Seit kurzem kann das Ergebnis besichtigt werden. Am glücklichsten dürfen sich Besucher schätzen, die von der Heinrich-Collin-Straße aus direkt in die Garage und mit dem Lift weiter ins Gebäude fahren. Ihnen bleibt der Anblick erspart, der sich Fußgängern bietet, die das Areal durch das alte Torgebäude betreten. Anstelle der von Bäumen gesäumten Auffahrt findet sich eine steile Treppe mit begleitendem Rampen-Zick-Zack. Wer dieses Beton- und Edelstahlgewitter – an dem die angekündigte Begrünung nicht viel verbessern wird –überwunden hat, steht vor dem neuen Eingangsgebäude, einer jämmerlich konzeptlosen Kollage von Versatzstücken aus Architekturjournalen der letzten 15 Jahre.

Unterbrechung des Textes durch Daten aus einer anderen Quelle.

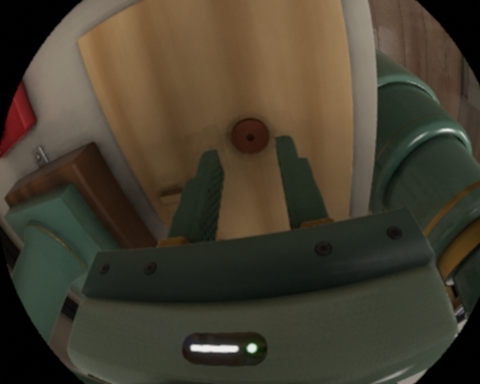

Wo – so fragt sich der Besucher – waren hier das Denkmalamt und die Magistratsabteilung 19, im Wiener Magistrat zuständig für Architektur und Stadtgestaltung? Das Denkmalamt erklärt sich für die Veränderung des Zugangs für unzuständig: Geschützt sei die Bausubstanz und nicht das Ensemble. Daher hätte man darauf gedrängt, den Anschluss an den Altbau mit einer leichten, demontabel wirkenden Glasbrücke zu bewerkstelligen. Alles andere, Garage und Eingangspavillon, sogar der durch die Hebung des Geländes entstandene Burggraben vor dem Altbau, gehe das Denkmalamt nichts an, so die zuständige Landeskonservatorin Barbara Neubauer. Die MA 19 beruft sich auf Anfrage darauf, dass sie eh das schlimmste verhindert hätte: Die Garage hätte noch um eineinhalb Meter höher werden sollen. Die jetzige Lösung sei ein Kompromiss, da aufgrund von bestehenden Einbauten eine weitere Absenkung nicht möglich gewesen wäre. Und das Eingangsgebäude sei, so die beteiligten Beamten, ja eh ganz ordentlich geraten.

Sind also am Ende gleichgültige Eigentümer und Investoren und ihre gestalterisch unfähigen Architekten schuld an diesem Desaster? Sicher zum Teil. Zerstört wurde die Qualität des Orts aber letztlich durch ein Multiorganversagen, bei dem Stadtplanung, Denkmalamt und MA 19 zwar formal korrekt, aber vorbei an ihrem eigentlichen Auftrag gehandelt haben.